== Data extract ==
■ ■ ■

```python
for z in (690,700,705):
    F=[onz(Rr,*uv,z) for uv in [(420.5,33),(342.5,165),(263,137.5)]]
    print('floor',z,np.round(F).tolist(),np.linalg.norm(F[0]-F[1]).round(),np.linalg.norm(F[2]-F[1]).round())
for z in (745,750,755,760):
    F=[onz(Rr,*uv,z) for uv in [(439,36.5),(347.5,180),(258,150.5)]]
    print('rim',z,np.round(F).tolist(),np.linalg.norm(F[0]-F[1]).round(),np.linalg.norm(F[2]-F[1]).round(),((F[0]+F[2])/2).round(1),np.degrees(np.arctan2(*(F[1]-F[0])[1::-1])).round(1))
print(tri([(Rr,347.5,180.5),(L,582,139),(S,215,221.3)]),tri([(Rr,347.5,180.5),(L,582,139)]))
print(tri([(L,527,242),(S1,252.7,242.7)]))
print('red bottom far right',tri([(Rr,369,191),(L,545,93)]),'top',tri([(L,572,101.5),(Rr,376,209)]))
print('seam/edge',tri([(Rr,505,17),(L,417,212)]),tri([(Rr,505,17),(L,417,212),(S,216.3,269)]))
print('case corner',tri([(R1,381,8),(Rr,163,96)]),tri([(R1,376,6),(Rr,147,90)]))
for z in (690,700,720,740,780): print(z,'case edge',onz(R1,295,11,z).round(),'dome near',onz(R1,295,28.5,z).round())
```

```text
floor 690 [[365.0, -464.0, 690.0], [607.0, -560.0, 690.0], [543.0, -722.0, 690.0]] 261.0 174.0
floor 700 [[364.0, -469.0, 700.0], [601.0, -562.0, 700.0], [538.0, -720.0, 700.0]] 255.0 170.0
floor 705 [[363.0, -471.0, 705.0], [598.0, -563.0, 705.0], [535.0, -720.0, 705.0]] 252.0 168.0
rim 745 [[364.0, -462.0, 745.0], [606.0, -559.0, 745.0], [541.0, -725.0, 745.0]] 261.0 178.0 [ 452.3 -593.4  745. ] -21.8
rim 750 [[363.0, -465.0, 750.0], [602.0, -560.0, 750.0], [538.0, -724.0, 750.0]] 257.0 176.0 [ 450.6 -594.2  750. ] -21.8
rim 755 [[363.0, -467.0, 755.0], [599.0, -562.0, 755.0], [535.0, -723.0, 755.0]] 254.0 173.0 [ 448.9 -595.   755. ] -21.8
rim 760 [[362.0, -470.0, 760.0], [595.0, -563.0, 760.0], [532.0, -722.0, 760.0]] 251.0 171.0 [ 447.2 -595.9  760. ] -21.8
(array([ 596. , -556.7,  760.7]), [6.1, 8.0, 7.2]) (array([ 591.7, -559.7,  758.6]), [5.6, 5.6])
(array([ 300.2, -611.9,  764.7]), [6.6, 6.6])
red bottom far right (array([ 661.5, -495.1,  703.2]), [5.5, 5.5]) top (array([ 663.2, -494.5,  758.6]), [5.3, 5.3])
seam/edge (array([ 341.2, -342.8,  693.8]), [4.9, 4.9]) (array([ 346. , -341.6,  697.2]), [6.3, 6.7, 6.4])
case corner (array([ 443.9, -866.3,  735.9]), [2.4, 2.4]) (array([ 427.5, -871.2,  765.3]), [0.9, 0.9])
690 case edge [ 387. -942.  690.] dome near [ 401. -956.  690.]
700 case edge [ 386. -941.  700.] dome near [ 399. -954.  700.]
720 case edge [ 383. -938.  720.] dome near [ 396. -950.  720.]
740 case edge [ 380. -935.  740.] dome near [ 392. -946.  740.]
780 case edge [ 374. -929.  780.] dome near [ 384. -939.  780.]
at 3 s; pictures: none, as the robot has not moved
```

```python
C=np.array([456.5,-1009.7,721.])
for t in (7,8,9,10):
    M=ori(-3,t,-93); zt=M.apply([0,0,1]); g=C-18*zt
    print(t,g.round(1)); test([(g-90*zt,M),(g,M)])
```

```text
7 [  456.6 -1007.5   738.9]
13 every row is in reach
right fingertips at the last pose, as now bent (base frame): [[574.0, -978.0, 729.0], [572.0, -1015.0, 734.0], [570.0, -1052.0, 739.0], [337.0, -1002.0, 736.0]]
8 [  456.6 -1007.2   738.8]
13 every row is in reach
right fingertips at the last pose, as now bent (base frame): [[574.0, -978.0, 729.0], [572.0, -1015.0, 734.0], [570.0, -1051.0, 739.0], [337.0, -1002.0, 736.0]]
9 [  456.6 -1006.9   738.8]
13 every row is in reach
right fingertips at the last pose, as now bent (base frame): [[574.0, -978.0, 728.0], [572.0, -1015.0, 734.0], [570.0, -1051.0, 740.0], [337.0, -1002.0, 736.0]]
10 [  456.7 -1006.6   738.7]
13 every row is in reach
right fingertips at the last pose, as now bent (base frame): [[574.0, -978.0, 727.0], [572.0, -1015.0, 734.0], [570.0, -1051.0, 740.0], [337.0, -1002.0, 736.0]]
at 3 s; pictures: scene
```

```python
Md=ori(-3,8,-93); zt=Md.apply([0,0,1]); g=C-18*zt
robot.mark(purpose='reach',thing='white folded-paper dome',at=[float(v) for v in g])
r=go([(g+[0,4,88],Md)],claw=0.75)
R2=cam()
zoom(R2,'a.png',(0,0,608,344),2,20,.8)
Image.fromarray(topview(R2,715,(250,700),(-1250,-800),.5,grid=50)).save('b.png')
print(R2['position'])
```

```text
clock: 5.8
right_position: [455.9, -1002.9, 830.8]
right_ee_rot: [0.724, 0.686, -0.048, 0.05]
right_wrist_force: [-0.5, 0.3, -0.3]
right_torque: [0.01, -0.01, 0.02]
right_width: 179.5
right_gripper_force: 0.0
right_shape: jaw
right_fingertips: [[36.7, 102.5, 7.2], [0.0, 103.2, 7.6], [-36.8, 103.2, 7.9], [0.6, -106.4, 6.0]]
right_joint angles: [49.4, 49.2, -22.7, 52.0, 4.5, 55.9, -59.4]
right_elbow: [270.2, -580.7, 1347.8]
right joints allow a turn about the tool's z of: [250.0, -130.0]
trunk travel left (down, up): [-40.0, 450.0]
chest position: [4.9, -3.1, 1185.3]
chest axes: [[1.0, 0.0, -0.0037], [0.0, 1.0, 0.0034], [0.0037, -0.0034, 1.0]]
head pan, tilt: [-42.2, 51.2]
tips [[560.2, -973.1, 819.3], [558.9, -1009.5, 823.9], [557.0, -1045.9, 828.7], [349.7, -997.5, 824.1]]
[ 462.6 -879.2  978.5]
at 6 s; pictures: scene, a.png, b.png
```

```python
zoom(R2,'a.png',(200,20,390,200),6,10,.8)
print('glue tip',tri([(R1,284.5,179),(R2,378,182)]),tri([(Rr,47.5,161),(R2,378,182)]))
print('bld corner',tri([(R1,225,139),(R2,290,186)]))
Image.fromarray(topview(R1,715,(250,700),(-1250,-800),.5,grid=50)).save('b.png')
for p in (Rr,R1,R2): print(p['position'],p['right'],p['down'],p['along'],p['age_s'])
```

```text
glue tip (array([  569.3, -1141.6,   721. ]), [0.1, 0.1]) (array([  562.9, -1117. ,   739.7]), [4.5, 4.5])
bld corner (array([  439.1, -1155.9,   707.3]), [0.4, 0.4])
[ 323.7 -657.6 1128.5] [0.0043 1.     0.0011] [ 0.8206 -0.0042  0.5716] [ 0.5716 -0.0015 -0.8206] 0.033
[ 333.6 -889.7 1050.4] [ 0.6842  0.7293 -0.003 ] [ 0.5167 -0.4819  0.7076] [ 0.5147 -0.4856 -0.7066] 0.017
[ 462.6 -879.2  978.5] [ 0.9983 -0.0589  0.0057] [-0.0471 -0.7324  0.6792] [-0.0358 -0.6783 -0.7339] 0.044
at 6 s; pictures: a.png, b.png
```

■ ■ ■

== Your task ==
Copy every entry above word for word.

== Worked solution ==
```python
for z in (690,700,705):
    F=[onz(Rr,*uv,z) for uv in [(420.5,33),(342.5,165),(263,137.5)]]
    print('floor',z,np.round(F).tolist(),np.linalg.norm(F[0]-F[1]).round(),np.linalg.norm(F[2]-F[1]).round())
for z in (745,750,755,760):
    F=[onz(Rr,*uv,z) for uv in [(439,36.5),(347.5,180),(258,150.5)]]
    print('rim',z,np.round(F).tolist(),np.linalg.norm(F[0]-F[1]).round(),np.linalg.norm(F[2]-F[1]).round(),((F[0]+F[2])/2).round(1),np.degrees(np.arctan2(*(F[1]-F[0])[1::-1])).round(1))
print(tri([(Rr,347.5,180.5),(L,582,139),(S,215,221.3)]),tri([(Rr,347.5,180.5),(L,582,139)]))
print(tri([(L,527,242),(S1,252.7,242.7)]))
print('red bottom far right',tri([(Rr,369,191),(L,545,93)]),'top',tri([(L,572,101.5),(Rr,376,209)]))
print('seam/edge',tri([(Rr,505,17),(L,417,212)]),tri([(Rr,505,17),(L,417,212),(S,216.3,269)]))
print('case corner',tri([(R1,381,8),(Rr,163,96)]),tri([(R1,376,6),(Rr,147,90)]))
for z in (690,700,720,740,780): print(z,'case edge',onz(R1,295,11,z).round(),'dome near',onz(R1,295,28.5,z).round())
```

```text
floor 690 [[365.0, -464.0, 690.0], [607.0, -560.0, 690.0], [543.0, -722.0, 690.0]] 261.0 174.0
floor 700 [[364.0, -469.0, 700.0], [601.0, -562.0, 700.0], [538.0, -720.0, 700.0]] 255.0 170.0
floor 705 [[363.0, -471.0, 705.0], [598.0, -563.0, 705.0], [535.0, -720.0, 705.0]] 252.0 168.0
rim 745 [[364.0, -462.0, 745.0], [606.0, -559.0, 745.0], [541.0, -725.0, 745.0]] 261.0 178.0 [ 452.3 -593.4  745. ] -21.8
rim 750 [[363.0, -465.0, 750.0], [602.0, -560.0, 750.0], [538.0, -724.0, 750.0]] 257.0 176.0 [ 450.6 -594.2  750. ] -21.8
rim 755 [[363.0, -467.0, 755.0], [599.0, -562.0, 755.0], [535.0, -723.0, 755.0]] 254.0 173.0 [ 448.9 -595.   755. ] -21.8
rim 760 [[362.0, -470.0, 760.0], [595.0, -563.0, 760.0], [532.0, -722.0, 760.0]] 251.0 171.0 [ 447.2 -595.9  760. ] -21.8
(array([ 596. , -556.7,  760.7]), [6.1, 8.0, 7.2]) (array([ 591.7, -559.7,  758.6]), [5.6, 5.6])
(array([ 300.2, -611.9,  764.7]), [6.6, 6.6])
red bottom far right (array([ 661.5, -495.1,  703.2]), [5.5, 5.5]) top (array([ 663.2, -494.5,  758.6]), [5.3, 5.3])
seam/edge (array([ 341.2, -342.8,  693.8]), [4.9, 4.9]) (array([ 346. , -341.6,  697.2]), [6.3, 6.7, 6.4])
case corner (array([ 443.9, -866.3,  735.9]), [2.4, 2.4]) (array([ 427.5, -871.2,  765.3]), [0.9, 0.9])
690 case edge [ 387. -942.  690.] dome near [ 401. -956.  690.]
700 case edge [ 386. -941.  700.] dome near [ 399. -954.  700.]
720 case edge [ 383. -938.  720.] dome near [ 396. -950.  720.]
740 case edge [ 380. -935.  740.] dome near [ 392. -946.  740.]
780 case edge [ 374. -929.  780.] dome near [ 384. -939.  780.]
at 3 s; pictures: none, as the robot has not moved
```

```python
C=np.array([456.5,-1009.7,721.])
for t in (7,8,9,10):
    M=ori(-3,t,-93); zt=M.apply([0,0,1]); g=C-18*zt
    print(t,g.round(1)); test([(g-90*zt,M),(g,M)])
```

```text
7 [  456.6 -1007.5   738.9]
13 every row is in reach
right fingertips at the last pose, as now bent (base frame): [[574.0, -978.0, 729.0], [572.0, -1015.0, 734.0], [570.0, -1052.0, 739.0], [337.0, -1002.0, 736.0]]
8 [  456.6 -1007.2   738.8]
13 every row is in reach
right fingertips at the last pose, as now bent (base frame): [[574.0, -978.0, 729.0], [572.0, -1015.0, 734.0], [570.0, -1051.0, 739.0], [337.0, -1002.0, 736.0]]
9 [  456.6 -1006.9   738.8]
13 every row is in reach
right fingertips at the last pose, as now bent (base frame): [[574.0, -978.0, 728.0], [572.0, -1015.0, 734.0], [570.0, -1051.0, 740.0], [337.0, -1002.0, 736.0]]
10 [  456.7 -1006.6   738.7]
13 every row is in reach
right fingertips at the last pose, as now bent (base frame): [[574.0, -978.0, 727.0], [572.0, -1015.0, 734.0], [570.0, -1051.0, 740.0], [337.0, -1002.0, 736.0]]
at 3 s; pictures: scene
```

```python
Md=ori(-3,8,-93); zt=Md.apply([0,0,1]); g=C-18*zt
robot.mark(purpose='reach',thing='white folded-paper dome',at=[float(v) for v in g])
r=go([(g+[0,4,88],Md)],claw=0.75)
R2=cam()
zoom(R2,'a.png',(0,0,608,344),2,20,.8)
Image.fromarray(topview(R2,715,(250,700),(-1250,-800),.5,grid=50)).save('b.png')
print(R2['position'])
```

```text
clock: 5.8
right_position: [455.9, -1002.9, 830.8]
right_ee_rot: [0.724, 0.686, -0.048, 0.05]
right_wrist_force: [-0.5, 0.3, -0.3]
right_torque: [0.01, -0.01, 0.02]
right_width: 179.5
right_gripper_force: 0.0
right_shape: jaw
right_fingertips: [[36.7, 102.5, 7.2], [0.0, 103.2, 7.6], [-36.8, 103.2, 7.9], [0.6, -106.4, 6.0]]
right_joint angles: [49.4, 49.2, -22.7, 52.0, 4.5, 55.9, -59.4]
right_elbow: [270.2, -580.7, 1347.8]
right joints allow a turn about the tool's z of: [250.0, -130.0]
trunk travel left (down, up): [-40.0, 450.0]
chest position: [4.9, -3.1, 1185.3]
chest axes: [[1.0, 0.0, -0.0037], [0.0, 1.0, 0.0034], [0.0037, -0.0034, 1.0]]
head pan, tilt: [-42.2, 51.2]
tips [[560.2, -973.1, 819.3], [558.9, -1009.5, 823.9], [557.0, -1045.9, 828.7], [349.7, -997.5, 824.1]]
[ 462.6 -879.2  978.5]
at 6 s; pictures: scene, a.png, b.png
```

```python
zoom(R2,'a.png',(200,20,390,200),6,10,.8)
print('glue tip',tri([(R1,284.5,179),(R2,378,182)]),tri([(Rr,47.5,161),(R2,378,182)]))
print('bld corner',tri([(R1,225,139),(R2,290,186)]))
Image.fromarray(topview(R1,715,(250,700),(-1250,-800),.5,grid=50)).save('b.png')
for p in (Rr,R1,R2): print(p['position'],p['right'],p['down'],p['along'],p['age_s'])
```

```text
glue tip (array([  569.3, -1141.6,   721. ]), [0.1, 0.1]) (array([  562.9, -1117. ,   739.7]), [4.5, 4.5])
bld corner (array([  439.1, -1155.9,   707.3]), [0.4, 0.4])
[ 323.7 -657.6 1128.5] [0.0043 1.     0.0011] [ 0.8206 -0.0042  0.5716] [ 0.5716 -0.0015 -0.8206] 0.033
[ 333.6 -889.7 1050.4] [ 0.6842  0.7293 -0.003 ] [ 0.5167 -0.4819  0.7076] [ 0.5147 -0.4856 -0.7066] 0.017
[ 462.6 -879.2  978.5] [ 0.9983 -0.0589  0.0057] [-0.0471 -0.7324  0.6792] [-0.0358 -0.6783 -0.7339] 0.044
at 6 s; pictures: a.png, b.png
```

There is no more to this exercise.